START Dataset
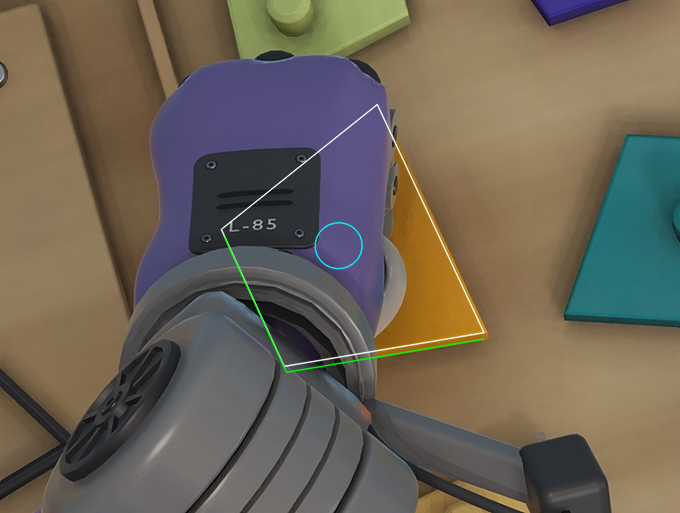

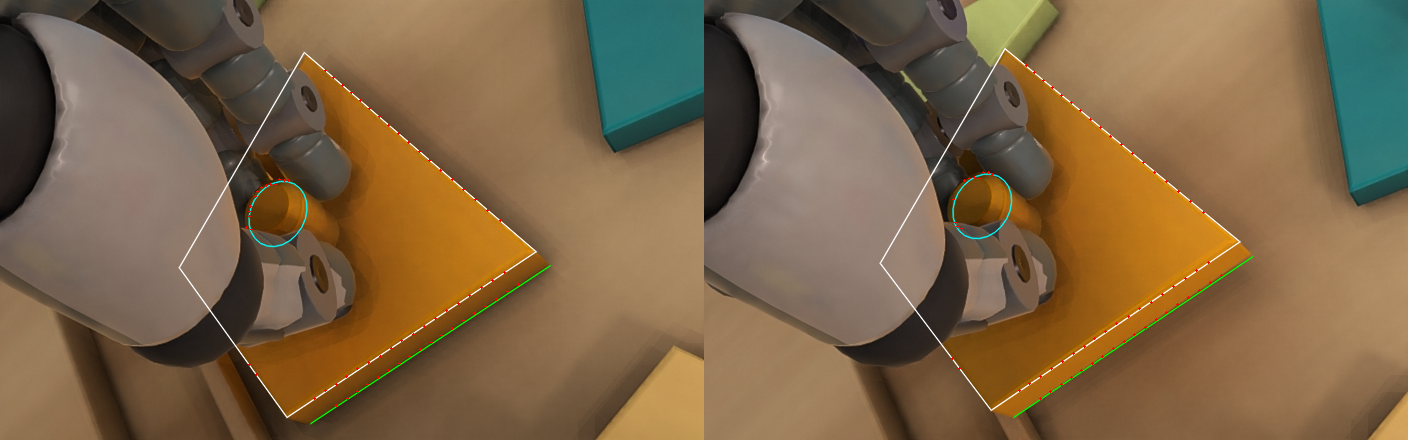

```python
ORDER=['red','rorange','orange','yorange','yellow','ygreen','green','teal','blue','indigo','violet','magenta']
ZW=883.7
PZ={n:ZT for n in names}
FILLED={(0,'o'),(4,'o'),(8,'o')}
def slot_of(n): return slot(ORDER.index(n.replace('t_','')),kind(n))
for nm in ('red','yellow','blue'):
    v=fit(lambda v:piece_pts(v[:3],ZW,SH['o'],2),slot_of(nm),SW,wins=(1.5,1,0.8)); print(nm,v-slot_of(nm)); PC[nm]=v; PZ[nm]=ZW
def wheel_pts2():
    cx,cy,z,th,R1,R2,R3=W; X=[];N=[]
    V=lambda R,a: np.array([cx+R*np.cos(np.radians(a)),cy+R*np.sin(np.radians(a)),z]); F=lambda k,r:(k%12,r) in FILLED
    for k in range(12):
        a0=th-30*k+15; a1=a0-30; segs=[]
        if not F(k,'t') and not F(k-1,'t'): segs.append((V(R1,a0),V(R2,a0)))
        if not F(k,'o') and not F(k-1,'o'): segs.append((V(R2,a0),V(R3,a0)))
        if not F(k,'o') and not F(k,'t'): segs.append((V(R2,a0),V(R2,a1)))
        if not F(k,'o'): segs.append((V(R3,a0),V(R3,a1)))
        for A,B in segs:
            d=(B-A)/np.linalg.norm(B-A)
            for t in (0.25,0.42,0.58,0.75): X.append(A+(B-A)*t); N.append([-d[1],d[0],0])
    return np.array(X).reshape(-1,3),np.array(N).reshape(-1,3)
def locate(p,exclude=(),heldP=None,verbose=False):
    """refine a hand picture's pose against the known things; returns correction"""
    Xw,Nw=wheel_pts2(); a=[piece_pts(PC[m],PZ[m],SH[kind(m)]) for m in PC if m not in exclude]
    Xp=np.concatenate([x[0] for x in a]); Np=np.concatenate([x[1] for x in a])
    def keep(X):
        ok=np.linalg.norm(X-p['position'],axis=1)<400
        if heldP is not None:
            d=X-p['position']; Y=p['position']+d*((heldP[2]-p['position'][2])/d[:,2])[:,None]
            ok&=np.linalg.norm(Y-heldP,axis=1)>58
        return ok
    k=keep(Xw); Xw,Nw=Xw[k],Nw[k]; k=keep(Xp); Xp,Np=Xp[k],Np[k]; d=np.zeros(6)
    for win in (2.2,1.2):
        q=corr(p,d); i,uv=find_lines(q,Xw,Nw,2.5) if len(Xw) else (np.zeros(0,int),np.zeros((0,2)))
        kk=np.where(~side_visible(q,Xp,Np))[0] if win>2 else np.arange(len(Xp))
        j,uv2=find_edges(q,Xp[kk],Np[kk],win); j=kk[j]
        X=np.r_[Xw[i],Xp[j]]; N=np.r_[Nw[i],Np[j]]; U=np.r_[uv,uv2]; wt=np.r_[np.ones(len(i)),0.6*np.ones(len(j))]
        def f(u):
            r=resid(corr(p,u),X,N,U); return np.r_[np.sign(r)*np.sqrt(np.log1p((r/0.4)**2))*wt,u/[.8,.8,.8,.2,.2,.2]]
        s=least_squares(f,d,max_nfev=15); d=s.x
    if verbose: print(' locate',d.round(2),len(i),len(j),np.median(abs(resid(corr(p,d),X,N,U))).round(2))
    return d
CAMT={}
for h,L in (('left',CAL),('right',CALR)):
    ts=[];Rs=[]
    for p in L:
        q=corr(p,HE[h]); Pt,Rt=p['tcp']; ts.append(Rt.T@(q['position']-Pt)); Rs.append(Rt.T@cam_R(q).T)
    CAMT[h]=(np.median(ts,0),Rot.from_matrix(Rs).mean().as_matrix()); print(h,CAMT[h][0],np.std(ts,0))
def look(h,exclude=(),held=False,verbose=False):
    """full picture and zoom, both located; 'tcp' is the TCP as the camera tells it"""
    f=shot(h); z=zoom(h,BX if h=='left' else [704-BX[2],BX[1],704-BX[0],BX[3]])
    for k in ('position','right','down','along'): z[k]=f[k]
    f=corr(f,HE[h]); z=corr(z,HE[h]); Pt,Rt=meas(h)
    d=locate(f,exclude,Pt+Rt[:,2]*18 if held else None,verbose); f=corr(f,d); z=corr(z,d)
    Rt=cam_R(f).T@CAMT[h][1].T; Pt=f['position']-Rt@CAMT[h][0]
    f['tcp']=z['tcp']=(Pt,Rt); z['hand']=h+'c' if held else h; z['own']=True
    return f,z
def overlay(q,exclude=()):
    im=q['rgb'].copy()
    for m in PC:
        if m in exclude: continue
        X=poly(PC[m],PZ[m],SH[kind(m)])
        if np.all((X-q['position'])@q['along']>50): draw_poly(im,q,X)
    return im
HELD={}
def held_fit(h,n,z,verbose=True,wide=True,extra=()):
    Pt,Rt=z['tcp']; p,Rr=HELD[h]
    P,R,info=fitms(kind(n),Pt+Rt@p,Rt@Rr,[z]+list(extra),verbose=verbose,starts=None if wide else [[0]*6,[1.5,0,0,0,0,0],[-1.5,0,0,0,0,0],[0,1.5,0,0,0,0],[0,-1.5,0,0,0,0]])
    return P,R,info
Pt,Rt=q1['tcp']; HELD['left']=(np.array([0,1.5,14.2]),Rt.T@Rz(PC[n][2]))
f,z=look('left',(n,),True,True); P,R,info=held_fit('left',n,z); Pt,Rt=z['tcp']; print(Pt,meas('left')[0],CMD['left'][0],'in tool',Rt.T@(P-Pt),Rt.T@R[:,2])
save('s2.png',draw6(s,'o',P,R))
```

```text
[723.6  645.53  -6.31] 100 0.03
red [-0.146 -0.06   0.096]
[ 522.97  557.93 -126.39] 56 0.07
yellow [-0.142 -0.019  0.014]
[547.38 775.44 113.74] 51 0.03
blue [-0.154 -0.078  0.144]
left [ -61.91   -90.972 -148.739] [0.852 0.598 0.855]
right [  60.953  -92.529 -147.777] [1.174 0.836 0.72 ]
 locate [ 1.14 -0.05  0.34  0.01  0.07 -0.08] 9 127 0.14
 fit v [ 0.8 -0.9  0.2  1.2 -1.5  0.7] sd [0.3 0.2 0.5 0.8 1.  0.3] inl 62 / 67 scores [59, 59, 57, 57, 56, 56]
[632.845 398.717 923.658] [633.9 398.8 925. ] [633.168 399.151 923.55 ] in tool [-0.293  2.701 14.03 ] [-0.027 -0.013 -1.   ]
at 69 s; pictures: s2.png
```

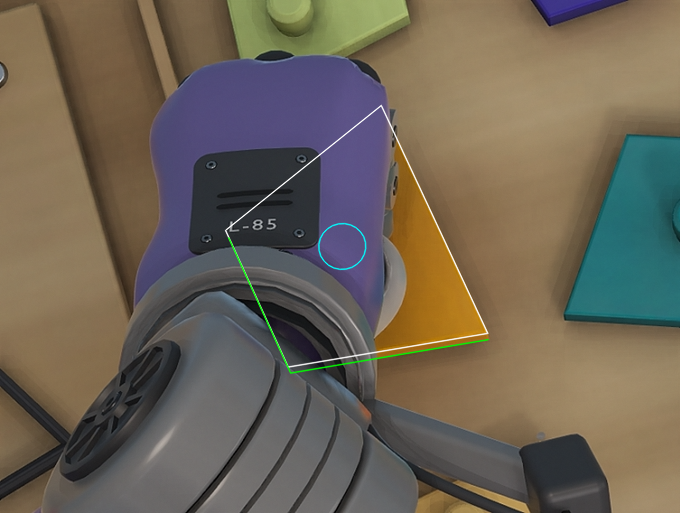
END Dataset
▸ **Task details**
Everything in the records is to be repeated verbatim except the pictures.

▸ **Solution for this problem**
```python
ORDER=['red','rorange','orange','yorange','yellow','ygreen','green','teal','blue','indigo','violet','magenta']
ZW=883.7
PZ={n:ZT for n in names}
FILLED={(0,'o'),(4,'o'),(8,'o')}
def slot_of(n): return slot(ORDER.index(n.replace('t_','')),kind(n))
for nm in ('red','yellow','blue'):
    v=fit(lambda v:piece_pts(v[:3],ZW,SH['o'],2),slot_of(nm),SW,wins=(1.5,1,0.8)); print(nm,v-slot_of(nm)); PC[nm]=v; PZ[nm]=ZW
def wheel_pts2():
    cx,cy,z,th,R1,R2,R3=W; X=[];N=[]
    V=lambda R,a: np.array([cx+R*np.cos(np.radians(a)),cy+R*np.sin(np.radians(a)),z]); F=lambda k,r:(k%12,r) in FILLED
    for k in range(12):
        a0=th-30*k+15; a1=a0-30; segs=[]
        if not F(k,'t') and not F(k-1,'t'): segs.append((V(R1,a0),V(R2,a0)))
        if not F(k,'o') and not F(k-1,'o'): segs.append((V(R2,a0),V(R3,a0)))
        if not F(k,'o') and not F(k,'t'): segs.append((V(R2,a0),V(R2,a1)))
        if not F(k,'o'): segs.append((V(R3,a0),V(R3,a1)))
        for A,B in segs:
            d=(B-A)/np.linalg.norm(B-A)
            for t in (0.25,0.42,0.58,0.75): X.append(A+(B-A)*t); N.append([-d[1],d[0],0])
    return np.array(X).reshape(-1,3),np.array(N).reshape(-1,3)
def locate(p,exclude=(),heldP=None,verbose=False):
    """refine a hand picture's pose against the known things; returns correction"""
    Xw,Nw=wheel_pts2(); a=[piece_pts(PC[m],PZ[m],SH[kind(m)]) for m in PC if m not in exclude]
    Xp=np.concatenate([x[0] for x in a]); Np=np.concatenate([x[1] for x in a])
    def keep(X):
        ok=np.linalg.norm(X-p['position'],axis=1)<400
        if heldP is not None:
            d=X-p['position']; Y=p['position']+d*((heldP[2]-p['position'][2])/d[:,2])[:,None]
            ok&=np.linalg.norm(Y-heldP,axis=1)>58
        return ok
    k=keep(Xw); Xw,Nw=Xw[k],Nw[k]; k=keep(Xp); Xp,Np=Xp[k],Np[k]; d=np.zeros(6)
    for win in (2.2,1.2):
        q=corr(p,d); i,uv=find_lines(q,Xw,Nw,2.5) if len(Xw) else (np.zeros(0,int),np.zeros((0,2)))
        kk=np.where(~side_visible(q,Xp,Np))[0] if win>2 else np.arange(len(Xp))
        j,uv2=find_edges(q,Xp[kk],Np[kk],win); j=kk[j]
        X=np.r_[Xw[i],Xp[j]]; N=np.r_[Nw[i],Np[j]]; U=np.r_[uv,uv2]; wt=np.r_[np.ones(len(i)),0.6*np.ones(len(j))]
        def f(u):
            r=resid(corr(p,u),X,N,U); return np.r_[np.sign(r)*np.sqrt(np.log1p((r/0.4)**2))*wt,u/[.8,.8,.8,.2,.2,.2]]
        s=least_squares(f,d,max_nfev=15); d=s.x
    if verbose: print(' locate',d.round(2),len(i),len(j),np.median(abs(resid(corr(p,d),X,N,U))).round(2))
    return d
CAMT={}
for h,L in (('left',CAL),('right',CALR)):
    ts=[];Rs=[]
    for p in L:
        q=corr(p,HE[h]); Pt,Rt=p['tcp']; ts.append(Rt.T@(q['position']-Pt)); Rs.append(Rt.T@cam_R(q).T)
    CAMT[h]=(np.median(ts,0),Rot.from_matrix(Rs).mean().as_matrix()); print(h,CAMT[h][0],np.std(ts,0))
def look(h,exclude=(),held=False,verbose=False):
    """full picture and zoom, both located; 'tcp' is the TCP as the camera tells it"""
    f=shot(h); z=zoom(h,BX if h=='left' else [704-BX[2],BX[1],704-BX[0],BX[3]])
    for k in ('position','right','down','along'): z[k]=f[k]
    f=corr(f,HE[h]); z=corr(z,HE[h]); Pt,Rt=meas(h)
    d=locate(f,exclude,Pt+Rt[:,2]*18 if held else None,verbose); f=corr(f,d); z=corr(z,d)
    Rt=cam_R(f).T@CAMT[h][1].T; Pt=f['position']-Rt@CAMT[h][0]
    f['tcp']=z['tcp']=(Pt,Rt); z['hand']=h+'c' if held else h; z['own']=True
    return f,z
def overlay(q,exclude=()):
    im=q['rgb'].copy()
    for m in PC:
        if m in exclude: continue
        X=poly(PC[m],PZ[m],SH[kind(m)])
        if np.all((X-q['position'])@q['along']>50): draw_poly(im,q,X)
    return im
HELD={}
def held_fit(h,n,z,verbose=True,wide=True,extra=()):
    Pt,Rt=z['tcp']; p,Rr=HELD[h]
    P,R,info=fitms(kind(n),Pt+Rt@p,Rt@Rr,[z]+list(extra),verbose=verbose,starts=None if wide else [[0]*6,[1.5,0,0,0,0,0],[-1.5,0,0,0,0,0],[0,1.5,0,0,0,0],[0,-1.5,0,0,0,0]])
    return P,R,info
Pt,Rt=q1['tcp']; HELD['left']=(np.array([0,1.5,14.2]),Rt.T@Rz(PC[n][2]))
f,z=look('left',(n,),True,True); P,R,info=held_fit('left',n,z); Pt,Rt=z['tcp']; print(Pt,meas('left')[0],CMD['left'][0],'in tool',Rt.T@(P-Pt),Rt.T@R[:,2])
save('s2.png',draw6(s,'o',P,R))
```

```text
[723.6  645.53  -6.31] 100 0.03
red [-0.146 -0.06   0.096]
[ 522.97  557.93 -126.39] 56 0.07
yellow [-0.142 -0.019  0.014]
[547.38 775.44 113.74] 51 0.03
blue [-0.154 -0.078  0.144]
left [ -61.91   -90.972 -148.739] [0.852 0.598 0.855]
right [  60.953  -92.529 -147.777] [1.174 0.836 0.72 ]
 locate [ 1.14 -0.05  0.34  0.01  0.07 -0.08] 9 127 0.14
 fit v [ 0.8 -0.9  0.2  1.2 -1.5  0.7] sd [0.3 0.2 0.5 0.8 1.  0.3] inl 62 / 67 scores [59, 59, 57, 57, 56, 56]
[632.845 398.717 923.658] [633.9 398.8 925. ] [633.168 399.151 923.55 ] in tool [-0.293  2.701 14.03 ] [-0.027 -0.013 -1.   ]
at 69 s; pictures: s2.png
```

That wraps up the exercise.